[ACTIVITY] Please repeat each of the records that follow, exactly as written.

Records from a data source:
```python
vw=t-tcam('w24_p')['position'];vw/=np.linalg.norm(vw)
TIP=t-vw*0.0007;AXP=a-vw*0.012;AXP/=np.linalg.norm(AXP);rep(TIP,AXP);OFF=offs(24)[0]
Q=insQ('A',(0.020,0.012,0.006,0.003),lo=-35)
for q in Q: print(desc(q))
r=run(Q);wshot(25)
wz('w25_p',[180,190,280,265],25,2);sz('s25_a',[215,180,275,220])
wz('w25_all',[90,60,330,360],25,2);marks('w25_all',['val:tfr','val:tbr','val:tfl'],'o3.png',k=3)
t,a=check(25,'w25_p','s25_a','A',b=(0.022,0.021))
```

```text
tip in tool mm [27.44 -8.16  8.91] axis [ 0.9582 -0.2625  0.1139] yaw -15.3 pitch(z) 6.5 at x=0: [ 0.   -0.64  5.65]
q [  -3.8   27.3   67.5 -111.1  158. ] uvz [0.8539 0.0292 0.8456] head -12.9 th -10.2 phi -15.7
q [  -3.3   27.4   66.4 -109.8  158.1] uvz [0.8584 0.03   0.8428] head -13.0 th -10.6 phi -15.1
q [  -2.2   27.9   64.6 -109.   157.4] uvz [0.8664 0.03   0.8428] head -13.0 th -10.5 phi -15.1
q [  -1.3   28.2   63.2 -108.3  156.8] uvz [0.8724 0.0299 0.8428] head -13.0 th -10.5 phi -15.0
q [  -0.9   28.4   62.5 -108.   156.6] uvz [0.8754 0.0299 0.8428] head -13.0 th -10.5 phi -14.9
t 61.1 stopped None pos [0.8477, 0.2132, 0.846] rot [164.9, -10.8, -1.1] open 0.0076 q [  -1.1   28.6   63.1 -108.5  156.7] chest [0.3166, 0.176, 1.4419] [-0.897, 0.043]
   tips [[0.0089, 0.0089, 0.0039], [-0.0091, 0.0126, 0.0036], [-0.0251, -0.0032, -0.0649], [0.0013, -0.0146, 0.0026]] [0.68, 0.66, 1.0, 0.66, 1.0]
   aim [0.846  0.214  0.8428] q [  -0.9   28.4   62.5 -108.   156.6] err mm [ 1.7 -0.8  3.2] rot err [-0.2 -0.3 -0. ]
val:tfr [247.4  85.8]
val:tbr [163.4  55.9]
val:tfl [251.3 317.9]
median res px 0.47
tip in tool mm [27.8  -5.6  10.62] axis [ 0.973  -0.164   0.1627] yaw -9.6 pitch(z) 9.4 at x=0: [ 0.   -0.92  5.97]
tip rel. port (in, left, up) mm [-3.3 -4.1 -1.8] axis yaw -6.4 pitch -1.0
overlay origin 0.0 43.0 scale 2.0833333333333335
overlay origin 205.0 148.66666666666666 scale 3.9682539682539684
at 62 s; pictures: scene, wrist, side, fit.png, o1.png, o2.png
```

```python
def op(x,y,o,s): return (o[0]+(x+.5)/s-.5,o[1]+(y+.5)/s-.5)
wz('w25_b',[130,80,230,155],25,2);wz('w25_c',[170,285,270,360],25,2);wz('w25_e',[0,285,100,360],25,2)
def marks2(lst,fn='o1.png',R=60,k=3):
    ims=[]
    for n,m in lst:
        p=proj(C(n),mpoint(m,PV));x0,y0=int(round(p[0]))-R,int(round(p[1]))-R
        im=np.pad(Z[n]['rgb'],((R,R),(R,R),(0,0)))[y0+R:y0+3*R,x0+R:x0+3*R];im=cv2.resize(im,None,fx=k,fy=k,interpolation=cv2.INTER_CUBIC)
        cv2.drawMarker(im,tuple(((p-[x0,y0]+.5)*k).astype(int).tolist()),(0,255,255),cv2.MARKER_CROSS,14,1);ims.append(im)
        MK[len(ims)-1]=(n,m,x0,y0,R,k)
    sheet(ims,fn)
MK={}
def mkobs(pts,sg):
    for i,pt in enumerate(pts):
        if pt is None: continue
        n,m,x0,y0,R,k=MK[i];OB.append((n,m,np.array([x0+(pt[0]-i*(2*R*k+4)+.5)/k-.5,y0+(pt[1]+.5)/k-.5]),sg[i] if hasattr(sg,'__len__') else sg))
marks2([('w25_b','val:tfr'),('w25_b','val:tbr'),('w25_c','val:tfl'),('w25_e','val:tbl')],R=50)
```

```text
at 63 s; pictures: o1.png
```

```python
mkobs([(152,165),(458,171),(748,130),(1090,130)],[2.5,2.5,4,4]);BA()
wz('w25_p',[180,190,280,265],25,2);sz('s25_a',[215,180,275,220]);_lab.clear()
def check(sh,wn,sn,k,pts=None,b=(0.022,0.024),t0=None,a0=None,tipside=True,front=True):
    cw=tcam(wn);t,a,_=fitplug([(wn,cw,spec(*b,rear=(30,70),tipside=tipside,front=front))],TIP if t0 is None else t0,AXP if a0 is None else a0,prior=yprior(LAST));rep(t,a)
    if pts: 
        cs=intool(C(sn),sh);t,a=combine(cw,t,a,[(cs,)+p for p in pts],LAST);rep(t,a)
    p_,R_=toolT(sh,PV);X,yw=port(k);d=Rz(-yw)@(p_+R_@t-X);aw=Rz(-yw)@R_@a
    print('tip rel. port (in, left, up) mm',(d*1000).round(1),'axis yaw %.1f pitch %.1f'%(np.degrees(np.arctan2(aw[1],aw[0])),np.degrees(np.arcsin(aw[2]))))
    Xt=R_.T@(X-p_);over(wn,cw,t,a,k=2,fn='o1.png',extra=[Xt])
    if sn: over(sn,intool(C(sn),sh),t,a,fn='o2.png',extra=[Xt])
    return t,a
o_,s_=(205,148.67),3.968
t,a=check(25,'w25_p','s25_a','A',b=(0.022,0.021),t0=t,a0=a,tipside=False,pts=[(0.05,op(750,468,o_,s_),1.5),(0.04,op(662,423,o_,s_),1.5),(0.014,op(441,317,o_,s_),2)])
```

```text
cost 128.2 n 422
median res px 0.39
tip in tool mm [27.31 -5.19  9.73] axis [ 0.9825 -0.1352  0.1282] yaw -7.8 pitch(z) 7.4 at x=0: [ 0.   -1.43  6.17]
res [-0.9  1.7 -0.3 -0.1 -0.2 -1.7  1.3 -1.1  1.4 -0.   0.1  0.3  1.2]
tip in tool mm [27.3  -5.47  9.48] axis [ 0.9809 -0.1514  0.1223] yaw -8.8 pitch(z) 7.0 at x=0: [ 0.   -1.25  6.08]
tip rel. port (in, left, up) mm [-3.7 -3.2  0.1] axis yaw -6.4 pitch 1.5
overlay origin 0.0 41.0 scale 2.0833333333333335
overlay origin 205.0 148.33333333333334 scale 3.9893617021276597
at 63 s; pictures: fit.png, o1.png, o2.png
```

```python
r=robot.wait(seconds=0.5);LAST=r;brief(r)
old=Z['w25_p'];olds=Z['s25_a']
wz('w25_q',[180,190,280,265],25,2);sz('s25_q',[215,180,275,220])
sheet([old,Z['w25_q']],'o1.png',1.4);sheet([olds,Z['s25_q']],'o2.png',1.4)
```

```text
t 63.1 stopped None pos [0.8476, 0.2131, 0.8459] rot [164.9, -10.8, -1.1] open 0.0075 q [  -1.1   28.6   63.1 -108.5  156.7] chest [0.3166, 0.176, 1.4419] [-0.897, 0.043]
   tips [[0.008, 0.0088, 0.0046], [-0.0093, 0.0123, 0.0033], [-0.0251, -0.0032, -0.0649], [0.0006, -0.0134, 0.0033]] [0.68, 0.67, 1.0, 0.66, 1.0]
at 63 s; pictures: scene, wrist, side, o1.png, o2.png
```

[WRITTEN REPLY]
```python
vw=t-tcam('w24_p')['position'];vw/=np.linalg.norm(vw)
TIP=t-vw*0.0007;AXP=a-vw*0.012;AXP/=np.linalg.norm(AXP);rep(TIP,AXP);OFF=offs(24)[0]
Q=insQ('A',(0.020,0.012,0.006,0.003),lo=-35)
for q in Q: print(desc(q))
r=run(Q);wshot(25)
wz('w25_p',[180,190,280,265],25,2);sz('s25_a',[215,180,275,220])
wz('w25_all',[90,60,330,360],25,2);marks('w25_all',['val:tfr','val:tbr','val:tfl'],'o3.png',k=3)
t,a=check(25,'w25_p','s25_a','A',b=(0.022,0.021))
```

```text
tip in tool mm [27.44 -8.16  8.91] axis [ 0.9582 -0.2625  0.1139] yaw -15.3 pitch(z) 6.5 at x=0: [ 0.   -0.64  5.65]
q [  -3.8   27.3   67.5 -111.1  158. ] uvz [0.8539 0.0292 0.8456] head -12.9 th -10.2 phi -15.7
q [  -3.3   27.4   66.4 -109.8  158.1] uvz [0.8584 0.03   0.8428] head -13.0 th -10.6 phi -15.1
q [  -2.2   27.9   64.6 -109.   157.4] uvz [0.8664 0.03   0.8428] head -13.0 th -10.5 phi -15.1
q [  -1.3   28.2   63.2 -108.3  156.8] uvz [0.8724 0.0299 0.8428] head -13.0 th -10.5 phi -15.0
q [  -0.9   28.4   62.5 -108.   156.6] uvz [0.8754 0.0299 0.8428] head -13.0 th -10.5 phi -14.9
t 61.1 stopped None pos [0.8477, 0.2132, 0.846] rot [164.9, -10.8, -1.1] open 0.0076 q [  -1.1   28.6   63.1 -108.5  156.7] chest [0.3166, 0.176, 1.4419] [-0.897, 0.043]
   tips [[0.0089, 0.0089, 0.0039], [-0.0091, 0.0126, 0.0036], [-0.0251, -0.0032, -0.0649], [0.0013, -0.0146, 0.0026]] [0.68, 0.66, 1.0, 0.66, 1.0]
   aim [0.846  0.214  0.8428] q [  -0.9   28.4   62.5 -108.   156.6] err mm [ 1.7 -0.8  3.2] rot err [-0.2 -0.3 -0. ]
val:tfr [247.4  85.8]
val:tbr [163.4  55.9]
val:tfl [251.3 317.9]
median res px 0.47
tip in tool mm [27.8  -5.6  10.62] axis [ 0.973  -0.164   0.1627] yaw -9.6 pitch(z) 9.4 at x=0: [ 0.   -0.92  5.97]
tip rel. port (in, left, up) mm [-3.3 -4.1 -1.8] axis yaw -6.4 pitch -1.0
overlay origin 0.0 43.0 scale 2.0833333333333335
overlay origin 205.0 148.66666666666666 scale 3.9682539682539684
at 62 s; pictures: scene, wrist, side, fit.png, o1.png, o2.png
```

```python
def op(x,y,o,s): return (o[0]+(x+.5)/s-.5,o[1]+(y+.5)/s-.5)
wz('w25_b',[130,80,230,155],25,2);wz('w25_c',[170,285,270,360],25,2);wz('w25_e',[0,285,100,360],25,2)
def marks2(lst,fn='o1.png',R=60,k=3):
    ims=[]
    for n,m in lst:
        p=proj(C(n),mpoint(m,PV));x0,y0=int(round(p[0]))-R,int(round(p[1]))-R
        im=np.pad(Z[n]['rgb'],((R,R),(R,R),(0,0)))[y0+R:y0+3*R,x0+R:x0+3*R];im=cv2.resize(im,None,fx=k,fy=k,interpolation=cv2.INTER_CUBIC)
        cv2.drawMarker(im,tuple(((p-[x0,y0]+.5)*k).astype(int).tolist()),(0,255,255),cv2.MARKER_CROSS,14,1);ims.append(im)
        MK[len(ims)-1]=(n,m,x0,y0,R,k)
    sheet(ims,fn)
MK={}
def mkobs(pts,sg):
    for i,pt in enumerate(pts):
        if pt is None: continue
        n,m,x0,y0,R,k=MK[i];OB.append((n,m,np.array([x0+(pt[0]-i*(2*R*k+4)+.5)/k-.5,y0+(pt[1]+.5)/k-.5]),sg[i] if hasattr(sg,'__len__') else sg))
marks2([('w25_b','val:tfr'),('w25_b','val:tbr'),('w25_c','val:tfl'),('w25_e','val:tbl')],R=50)
```

```text
at 63 s; pictures: o1.png
```

```python
mkobs([(152,165),(458,171),(748,130),(1090,130)],[2.5,2.5,4,4]);BA()
wz('w25_p',[180,190,280,265],25,2);sz('s25_a',[215,180,275,220]);_lab.clear()
def check(sh,wn,sn,k,pts=None,b=(0.022,0.024),t0=None,a0=None,tipside=True,front=True):
    cw=tcam(wn);t,a,_=fitplug([(wn,cw,spec(*b,rear=(30,70),tipside=tipside,front=front))],TIP if t0 is None else t0,AXP if a0 is None else a0,prior=yprior(LAST));rep(t,a)
    if pts: 
        cs=intool(C(sn),sh);t,a=combine(cw,t,a,[(cs,)+p for p in pts],LAST);rep(t,a)
    p_,R_=toolT(sh,PV);X,yw=port(k);d=Rz(-yw)@(p_+R_@t-X);aw=Rz(-yw)@R_@a
    print('tip rel. port (in, left, up) mm',(d*1000).round(1),'axis yaw %.1f pitch %.1f'%(np.degrees(np.arctan2(aw[1],aw[0])),np.degrees(np.arcsin(aw[2]))))
    Xt=R_.T@(X-p_);over(wn,cw,t,a,k=2,fn='o1.png',extra=[Xt])
    if sn: over(sn,intool(C(sn),sh),t,a,fn='o2.png',extra=[Xt])
    return t,a
o_,s_=(205,148.67),3.968
t,a=check(25,'w25_p','s25_a','A',b=(0.022,0.021),t0=t,a0=a,tipside=False,pts=[(0.05,op(750,468,o_,s_),1.5),(0.04,op(662,423,o_,s_),1.5),(0.014,op(441,317,o_,s_),2)])
```

```text
cost 128.2 n 422
median res px 0.39
tip in tool mm [27.31 -5.19  9.73] axis [ 0.9825 -0.1352  0.1282] yaw -7.8 pitch(z) 7.4 at x=0: [ 0.   -1.43  6.17]
res [-0.9  1.7 -0.3 -0.1 -0.2 -1.7  1.3 -1.1  1.4 -0.   0.1  0.3  1.2]
tip in tool mm [27.3  -5.47  9.48] axis [ 0.9809 -0.1514  0.1223] yaw -8.8 pitch(z) 7.0 at x=0: [ 0.   -1.25  6.08]
tip rel. port (in, left, up) mm [-3.7 -3.2  0.1] axis yaw -6.4 pitch 1.5
overlay origin 0.0 41.0 scale 2.0833333333333335
overlay origin 205.0 148.33333333333334 scale 3.9893617021276597
at 63 s; pictures: fit.png, o1.png, o2.png
```

```python
r=robot.wait(seconds=0.5);LAST=r;brief(r)
old=Z['w25_p'];olds=Z['s25_a']
wz('w25_q',[180,190,280,265],25,2);sz('s25_q',[215,180,275,220])
sheet([old,Z['w25_q']],'o1.png',1.4);sheet([olds,Z['s25_q']],'o2.png',1.4)
```

```text
t 63.1 stopped None pos [0.8476, 0.2131, 0.8459] rot [164.9, -10.8, -1.1] open 0.0075 q [  -1.1   28.6   63.1 -108.5  156.7] chest [0.3166, 0.176, 1.4419] [-0.897, 0.043]
   tips [[0.008, 0.0088, 0.0046], [-0.0093, 0.0123, 0.0033], [-0.0251, -0.0032, -0.0649], [0.0006, -0.0134, 0.0033]] [0.68, 0.67, 1.0, 0.66, 1.0]
at 63 s; pictures: scene, wrist, side, o1.png, o2.png
```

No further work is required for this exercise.